Tropes aside, Juliette and Roma’s story strays quite far from Shakespeare’s original (and arguably more boring) plotline. Therefore, even if a reader is familiar with the story, there will still be some unexpected twists and turns to keep them on their toes. For instance, the story is set in 1920s Shanghai, which means that there is a very tumultuous political climate. Additionally, there are some fantastical elements to the story as well. A monster resides in the depths of Shanghai, ravaging lives indiscriminately. And then: two teenagers from rival gangs are forced to cooperate in order to defeat it. 
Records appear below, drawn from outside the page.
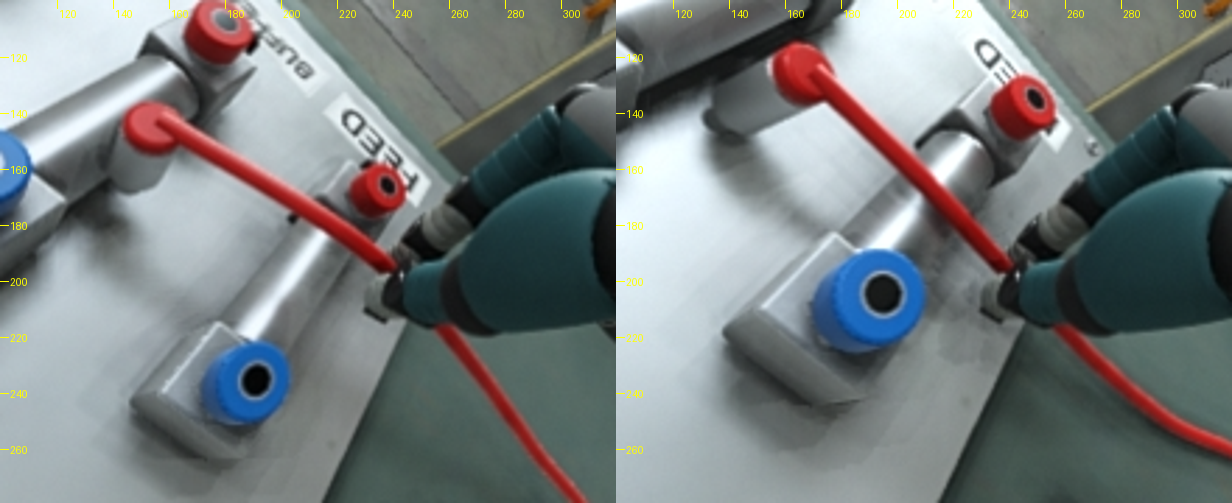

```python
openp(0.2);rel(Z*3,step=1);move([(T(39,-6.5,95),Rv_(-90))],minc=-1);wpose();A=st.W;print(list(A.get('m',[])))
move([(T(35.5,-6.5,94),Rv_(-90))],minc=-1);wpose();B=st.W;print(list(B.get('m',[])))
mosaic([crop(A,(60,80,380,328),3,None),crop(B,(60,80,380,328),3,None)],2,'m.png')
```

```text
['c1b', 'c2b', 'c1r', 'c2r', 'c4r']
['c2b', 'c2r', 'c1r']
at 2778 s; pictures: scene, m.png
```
Fear not, as while this plotline sounds so far off from the original plot that it seems like an entirely different story, Gong still ties certain elements back to her inspiration. For instance, Marshall Seo, a Korean member of the predominantly Russian White Flowers—and resident comic relief/universally-loved human being—is obviously an allusion to Mercutio from the original Romeo and Juliet. There are also certain scenes that parallel back to Shakespeare’s magnum opus, though to reveal them would be a disservice to the true experience of stumbling upon such an Easter egg. 


And then there’s the ending. Gong certainly knows how to write a cliffhanger. Her endings are not unsatisfactory, however, and are actually the exact opposite: some threads are tied by the final page, and some are left open to the reader’s interpretation. This is especially wonderful given the format of the series—a duology—leaves fairly little to the imagination, and the edgy ending allows the reader a moment of panic before reprieve comes in the following book.

Our Violent Ends, the incredible sequel to the already ground-breaking Our Violent Ends came out on November 16th, 2021. The series is a must-read for lovers of young adult fantasy and anyone who has a soft spot for the former friends-to-enemies-to-lovers trope.